Imperfections in practical detectors, including limited detection efficiency, and inherent electronic noise, can seriously decrease the transmission distance of continuous-variable measurement-device-independent quantum key distribution systems. Owing to the difficulties inherent in realizing a high-efficiency fiber homodyne detector, challenges still exist in continuous-variable measurement-device-independent quantum key distribution system implementation. We offer an alternative approach in an attempt to solve these difficulties and improve the potential for system implementation. Here, a novel practical detector modeling method is utilized, which is combined with a one-time shot-noise-unit calibration method for the purpose of system realization. The new modeling method benefits greatly from taking advantage of one-time shot-noise-unit calibration methods, such as measuring electronic noise and shot noise directly to a novel shot-noise unit, so as to eliminate the statistical fluctuations found in previous methods; this makes the implementation of such systems simpler, and the calibration progress more accurate. We provide a simulation of the secret key rate versus distance with different parameters. In addition, the minimal detection efficiency required at each distance, as well as the contrast between the two methods, are also shown, so as to provide a reference in terms of system realization.

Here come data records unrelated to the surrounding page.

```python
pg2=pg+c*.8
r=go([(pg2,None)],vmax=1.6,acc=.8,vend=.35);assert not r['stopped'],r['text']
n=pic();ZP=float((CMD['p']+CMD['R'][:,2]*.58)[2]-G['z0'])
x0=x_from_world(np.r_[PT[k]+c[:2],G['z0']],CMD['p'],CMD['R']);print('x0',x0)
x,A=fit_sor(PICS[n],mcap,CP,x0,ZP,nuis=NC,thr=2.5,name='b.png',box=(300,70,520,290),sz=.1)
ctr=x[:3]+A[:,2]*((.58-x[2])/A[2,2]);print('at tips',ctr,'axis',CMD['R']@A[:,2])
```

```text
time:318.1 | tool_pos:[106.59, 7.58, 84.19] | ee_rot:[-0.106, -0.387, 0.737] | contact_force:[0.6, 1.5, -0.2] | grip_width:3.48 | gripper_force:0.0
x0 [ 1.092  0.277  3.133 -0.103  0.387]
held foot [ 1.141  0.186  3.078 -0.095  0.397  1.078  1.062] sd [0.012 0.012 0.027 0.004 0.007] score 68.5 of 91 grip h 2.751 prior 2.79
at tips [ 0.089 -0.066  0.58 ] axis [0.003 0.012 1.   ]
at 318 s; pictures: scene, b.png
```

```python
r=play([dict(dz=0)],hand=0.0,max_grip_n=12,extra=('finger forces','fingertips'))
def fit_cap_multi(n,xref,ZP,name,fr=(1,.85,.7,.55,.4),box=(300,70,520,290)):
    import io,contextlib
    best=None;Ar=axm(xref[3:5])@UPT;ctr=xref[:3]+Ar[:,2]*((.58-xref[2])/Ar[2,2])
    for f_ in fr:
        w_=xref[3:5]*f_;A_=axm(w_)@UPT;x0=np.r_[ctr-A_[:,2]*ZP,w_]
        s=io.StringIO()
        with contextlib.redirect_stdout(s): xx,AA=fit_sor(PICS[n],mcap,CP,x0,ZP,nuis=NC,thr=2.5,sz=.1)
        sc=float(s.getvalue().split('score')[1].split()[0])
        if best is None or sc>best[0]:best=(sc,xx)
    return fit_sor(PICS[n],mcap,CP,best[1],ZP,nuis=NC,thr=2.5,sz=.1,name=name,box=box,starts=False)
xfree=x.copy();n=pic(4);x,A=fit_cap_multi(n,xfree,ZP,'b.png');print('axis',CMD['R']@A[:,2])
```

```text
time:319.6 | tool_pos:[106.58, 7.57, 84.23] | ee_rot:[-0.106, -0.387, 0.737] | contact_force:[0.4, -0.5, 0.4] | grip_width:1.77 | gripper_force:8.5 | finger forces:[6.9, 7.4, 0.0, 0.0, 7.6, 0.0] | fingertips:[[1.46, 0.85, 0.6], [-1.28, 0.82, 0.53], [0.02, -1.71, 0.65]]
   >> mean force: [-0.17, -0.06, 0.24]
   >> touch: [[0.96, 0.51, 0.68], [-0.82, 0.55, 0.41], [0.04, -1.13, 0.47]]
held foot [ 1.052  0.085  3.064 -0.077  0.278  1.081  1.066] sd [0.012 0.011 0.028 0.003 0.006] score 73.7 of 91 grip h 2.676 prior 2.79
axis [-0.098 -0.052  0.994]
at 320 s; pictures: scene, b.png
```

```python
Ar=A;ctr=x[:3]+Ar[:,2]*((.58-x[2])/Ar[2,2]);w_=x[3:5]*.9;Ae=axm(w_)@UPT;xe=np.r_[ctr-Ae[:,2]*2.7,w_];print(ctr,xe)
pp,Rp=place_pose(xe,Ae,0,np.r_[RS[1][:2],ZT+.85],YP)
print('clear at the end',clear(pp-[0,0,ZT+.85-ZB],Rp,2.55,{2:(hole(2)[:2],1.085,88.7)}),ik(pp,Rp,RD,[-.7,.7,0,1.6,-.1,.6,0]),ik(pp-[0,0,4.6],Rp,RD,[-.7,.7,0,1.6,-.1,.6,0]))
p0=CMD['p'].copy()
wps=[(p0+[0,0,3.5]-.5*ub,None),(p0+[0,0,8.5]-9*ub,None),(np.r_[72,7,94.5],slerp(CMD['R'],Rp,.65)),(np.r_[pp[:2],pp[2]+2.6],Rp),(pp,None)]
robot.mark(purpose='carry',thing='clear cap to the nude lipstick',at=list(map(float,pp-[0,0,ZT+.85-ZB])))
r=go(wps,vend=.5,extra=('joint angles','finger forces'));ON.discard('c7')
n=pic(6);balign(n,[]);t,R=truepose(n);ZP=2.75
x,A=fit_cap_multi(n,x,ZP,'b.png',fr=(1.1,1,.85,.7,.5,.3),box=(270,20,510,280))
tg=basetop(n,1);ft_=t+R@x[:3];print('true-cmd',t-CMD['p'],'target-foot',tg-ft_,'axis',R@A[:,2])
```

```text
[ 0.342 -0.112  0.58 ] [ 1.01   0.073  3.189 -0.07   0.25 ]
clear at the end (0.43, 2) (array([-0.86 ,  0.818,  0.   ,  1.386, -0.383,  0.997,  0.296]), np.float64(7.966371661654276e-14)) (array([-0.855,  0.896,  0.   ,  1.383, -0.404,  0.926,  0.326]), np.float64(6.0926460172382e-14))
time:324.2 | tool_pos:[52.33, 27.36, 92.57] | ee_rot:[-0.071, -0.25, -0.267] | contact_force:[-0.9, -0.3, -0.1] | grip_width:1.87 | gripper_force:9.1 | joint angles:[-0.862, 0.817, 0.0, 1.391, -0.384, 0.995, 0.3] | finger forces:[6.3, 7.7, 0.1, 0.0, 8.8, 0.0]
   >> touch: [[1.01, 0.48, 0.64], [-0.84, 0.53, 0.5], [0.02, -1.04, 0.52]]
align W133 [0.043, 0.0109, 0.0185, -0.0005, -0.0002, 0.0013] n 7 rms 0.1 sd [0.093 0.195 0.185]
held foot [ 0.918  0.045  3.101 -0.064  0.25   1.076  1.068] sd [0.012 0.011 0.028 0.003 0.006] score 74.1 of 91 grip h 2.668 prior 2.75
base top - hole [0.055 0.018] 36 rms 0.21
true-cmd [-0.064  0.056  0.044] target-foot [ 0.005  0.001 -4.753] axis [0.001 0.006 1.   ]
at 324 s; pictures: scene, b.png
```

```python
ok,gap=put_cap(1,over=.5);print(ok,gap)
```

实际探测器中的缺陷，包括有限的探测效率和固有的电子噪声，会严重降低连续可变测量设备独立量子密钥分发系统的传输距离。由于实现高效光纤零差探测器固有的困难，连续可变测量设备独立量子密钥分发系统的实现仍然存在挑战。我们提供了一种替代方法，试图解决这些困难并提高系统实施的潜力。在这里，一种新颖实用的探测器建模方法被利用，结合一次性散粒噪声单元校准方法，以实现系统实现。新的建模方法受益于一次性散粒噪声单元校准方法的优势，例如直接测量电子噪声和散粒噪声到一个新的散粒噪声单元，从而消除了以前方法中发现的统计波动；这使得此类系统的实施更简单，校准过程更准确。我们提供了具有不同参数的密钥速率与距离的模拟。此外，还给出了每个距离所需的最小检测效率，以及两种方法之间的对比，为系统实现提供参考。这使得此类系统的实施更简单，校准过程更准确。我们提供了具有不同参数的密钥速率与距离的模拟。此外，还给出了每个距离所需的最小检测效率，以及两种方法之间的对比，以便为系统实现提供参考。这使得此类系统的实施更简单，校准过程更准确。我们提供了具有不同参数的密钥速率与距离的模拟。此外，还给出了每个距离所需的最小检测效率，以及两种方法之间的对比，以便为系统实现提供参考。